In the latter case, the Magistrate may either order investigation by the police under Section 156(3) of the Code or himself hold an inquiry under Section 202 before taking cognizance of the offence under Section 190(1)(a) or (c), as the case may be, read with Section 204 of the Code. Once the Magistrate takes cognizance of the offence he may proceed to try the offender (except where the case is transferred under Section 191 for commit him for trial under Section 209 of the Code if the offence is triable exclusively by a Court of Session. As pointed out earlier cognizance is taken of the offence and not the offender. This Court in Raghubans Dubey v.
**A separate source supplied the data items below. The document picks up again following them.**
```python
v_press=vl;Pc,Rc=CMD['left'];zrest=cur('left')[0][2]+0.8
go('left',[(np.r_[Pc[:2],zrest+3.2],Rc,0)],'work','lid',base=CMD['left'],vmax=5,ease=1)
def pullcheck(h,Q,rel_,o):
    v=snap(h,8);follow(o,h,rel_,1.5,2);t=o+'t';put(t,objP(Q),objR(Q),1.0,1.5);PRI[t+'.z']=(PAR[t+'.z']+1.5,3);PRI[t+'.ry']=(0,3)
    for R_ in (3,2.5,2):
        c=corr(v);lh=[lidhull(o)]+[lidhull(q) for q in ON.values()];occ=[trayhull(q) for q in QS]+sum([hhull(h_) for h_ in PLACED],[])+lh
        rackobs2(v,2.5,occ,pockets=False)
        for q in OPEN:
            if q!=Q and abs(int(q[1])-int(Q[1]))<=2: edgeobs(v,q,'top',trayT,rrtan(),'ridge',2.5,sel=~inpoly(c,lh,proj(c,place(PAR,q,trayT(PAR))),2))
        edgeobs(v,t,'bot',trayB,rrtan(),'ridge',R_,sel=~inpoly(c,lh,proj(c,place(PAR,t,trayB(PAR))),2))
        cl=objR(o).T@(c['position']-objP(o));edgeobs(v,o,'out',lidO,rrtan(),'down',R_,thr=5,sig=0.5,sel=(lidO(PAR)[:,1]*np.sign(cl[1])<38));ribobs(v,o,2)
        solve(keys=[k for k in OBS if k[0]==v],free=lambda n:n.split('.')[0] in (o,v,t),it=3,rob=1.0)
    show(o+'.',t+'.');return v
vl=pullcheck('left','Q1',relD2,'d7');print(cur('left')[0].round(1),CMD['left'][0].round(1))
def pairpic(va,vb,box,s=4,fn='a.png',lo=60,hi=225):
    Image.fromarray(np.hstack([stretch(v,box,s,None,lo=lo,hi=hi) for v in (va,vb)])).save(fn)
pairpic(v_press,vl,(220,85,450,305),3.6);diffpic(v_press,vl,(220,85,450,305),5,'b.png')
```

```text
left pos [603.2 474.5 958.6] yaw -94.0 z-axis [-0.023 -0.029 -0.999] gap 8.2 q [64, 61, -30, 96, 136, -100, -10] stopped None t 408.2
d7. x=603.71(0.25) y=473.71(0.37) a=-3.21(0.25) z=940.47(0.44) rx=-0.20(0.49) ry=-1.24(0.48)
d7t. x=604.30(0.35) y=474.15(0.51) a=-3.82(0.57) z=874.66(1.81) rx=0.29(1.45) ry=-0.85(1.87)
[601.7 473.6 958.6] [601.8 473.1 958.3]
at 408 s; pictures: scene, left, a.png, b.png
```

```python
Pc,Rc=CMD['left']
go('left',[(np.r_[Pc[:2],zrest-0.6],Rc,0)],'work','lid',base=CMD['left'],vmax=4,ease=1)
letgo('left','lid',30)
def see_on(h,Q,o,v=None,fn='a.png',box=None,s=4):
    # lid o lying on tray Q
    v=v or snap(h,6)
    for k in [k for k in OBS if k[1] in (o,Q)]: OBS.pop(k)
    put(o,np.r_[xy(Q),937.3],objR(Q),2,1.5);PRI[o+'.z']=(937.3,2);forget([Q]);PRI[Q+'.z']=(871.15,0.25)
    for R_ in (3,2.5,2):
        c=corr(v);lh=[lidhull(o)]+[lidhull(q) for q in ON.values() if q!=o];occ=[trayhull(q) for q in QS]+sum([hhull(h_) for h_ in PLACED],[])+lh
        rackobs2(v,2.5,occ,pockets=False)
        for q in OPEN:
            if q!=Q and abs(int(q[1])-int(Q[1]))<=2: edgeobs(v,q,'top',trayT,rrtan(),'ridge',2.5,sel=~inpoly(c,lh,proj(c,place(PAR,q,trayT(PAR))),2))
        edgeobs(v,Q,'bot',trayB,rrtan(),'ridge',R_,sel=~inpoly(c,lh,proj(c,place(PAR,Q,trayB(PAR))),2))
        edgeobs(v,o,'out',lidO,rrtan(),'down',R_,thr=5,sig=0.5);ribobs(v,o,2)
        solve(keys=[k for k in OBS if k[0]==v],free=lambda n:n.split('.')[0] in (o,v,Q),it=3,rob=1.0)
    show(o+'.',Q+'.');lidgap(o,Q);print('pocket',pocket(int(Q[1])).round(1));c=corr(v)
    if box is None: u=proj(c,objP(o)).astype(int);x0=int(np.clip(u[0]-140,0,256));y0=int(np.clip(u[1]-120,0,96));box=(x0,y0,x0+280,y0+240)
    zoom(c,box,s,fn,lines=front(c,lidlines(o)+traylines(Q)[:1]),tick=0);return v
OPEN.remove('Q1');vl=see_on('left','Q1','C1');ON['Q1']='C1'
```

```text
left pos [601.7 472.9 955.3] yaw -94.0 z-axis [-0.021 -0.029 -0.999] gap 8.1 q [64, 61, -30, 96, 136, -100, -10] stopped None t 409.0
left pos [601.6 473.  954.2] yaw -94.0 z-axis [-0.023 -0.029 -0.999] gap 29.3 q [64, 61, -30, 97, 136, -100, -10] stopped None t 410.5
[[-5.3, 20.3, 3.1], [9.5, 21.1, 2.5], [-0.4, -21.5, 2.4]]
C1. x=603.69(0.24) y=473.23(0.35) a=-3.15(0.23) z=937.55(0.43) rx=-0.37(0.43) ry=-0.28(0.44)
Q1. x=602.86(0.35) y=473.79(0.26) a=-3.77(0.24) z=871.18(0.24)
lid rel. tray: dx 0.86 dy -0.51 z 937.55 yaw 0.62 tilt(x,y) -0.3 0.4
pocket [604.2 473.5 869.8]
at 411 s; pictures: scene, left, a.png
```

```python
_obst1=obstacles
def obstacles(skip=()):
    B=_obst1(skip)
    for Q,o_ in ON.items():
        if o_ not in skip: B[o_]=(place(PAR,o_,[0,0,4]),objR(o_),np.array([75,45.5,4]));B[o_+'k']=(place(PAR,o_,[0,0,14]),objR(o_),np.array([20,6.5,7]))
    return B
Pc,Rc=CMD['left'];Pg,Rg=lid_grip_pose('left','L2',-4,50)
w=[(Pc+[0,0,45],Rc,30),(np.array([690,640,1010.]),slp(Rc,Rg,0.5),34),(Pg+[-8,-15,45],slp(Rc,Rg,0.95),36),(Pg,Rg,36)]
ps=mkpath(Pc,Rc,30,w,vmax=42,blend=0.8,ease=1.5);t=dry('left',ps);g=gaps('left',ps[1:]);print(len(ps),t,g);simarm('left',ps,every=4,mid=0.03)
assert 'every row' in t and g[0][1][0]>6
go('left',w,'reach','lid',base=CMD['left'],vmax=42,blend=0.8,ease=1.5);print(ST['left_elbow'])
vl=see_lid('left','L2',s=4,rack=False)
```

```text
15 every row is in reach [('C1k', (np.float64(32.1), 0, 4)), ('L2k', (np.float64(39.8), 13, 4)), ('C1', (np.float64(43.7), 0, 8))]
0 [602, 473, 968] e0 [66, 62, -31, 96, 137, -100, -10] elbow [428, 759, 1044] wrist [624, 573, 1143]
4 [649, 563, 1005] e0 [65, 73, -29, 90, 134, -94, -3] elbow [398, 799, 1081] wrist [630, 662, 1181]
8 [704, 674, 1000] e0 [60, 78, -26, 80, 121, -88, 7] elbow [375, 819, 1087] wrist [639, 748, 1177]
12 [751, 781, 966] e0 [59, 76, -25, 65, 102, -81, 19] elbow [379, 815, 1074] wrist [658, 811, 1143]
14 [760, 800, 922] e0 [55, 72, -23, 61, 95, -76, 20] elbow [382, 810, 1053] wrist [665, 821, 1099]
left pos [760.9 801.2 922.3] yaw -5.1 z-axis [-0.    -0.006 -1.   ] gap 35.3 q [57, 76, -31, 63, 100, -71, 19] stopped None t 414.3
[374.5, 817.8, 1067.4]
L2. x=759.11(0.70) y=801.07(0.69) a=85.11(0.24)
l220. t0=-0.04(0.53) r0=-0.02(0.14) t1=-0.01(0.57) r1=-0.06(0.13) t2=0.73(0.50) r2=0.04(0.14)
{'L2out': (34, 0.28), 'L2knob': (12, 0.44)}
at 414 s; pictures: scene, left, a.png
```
State of Bihar, (1967) 2 SCR 423 : AIR 1967 SC 1167 , stated that once cognizance of an offence is taken it becomes the Court's duty to find out who the offenders really are' and if the Court finds 'that apart from the persons sent up by the police some other persons are involved, it is his duty to proceed against those persons' by summoning them because' the summoning of the additional accused is part of the proceeding initiated by his taking cognizance of an offence'. Even after the present Code came into force, the legal position has not undergone a change; on the contrary the ratio of Dubey's cast, was affirmed in Hareram Satpathy v. Tikaram Agarwala, (1979) 1 SCR 349 : AIR 1978 SC 1568 . Thus far there is no difficulty. "16. We have already indicated earlier from the ratio of this Court's decisions in the cases of Raghubans Dubey, ( AIR 1967 SC 1167 ) and Hareram, ( AIR 1978 SC 1568 ), that once the Court takes cognizance of the offence (not the offencer) it becomes the Court's duty to find out the real offenders and if it comes to the conclusion that be- sides the persons put up for trial by the police some others are also involved in the commission of the crime, it is the Court's duty to summon them to stand trial along with those already names, since summoning them would only be a part of the process of taking cognizance.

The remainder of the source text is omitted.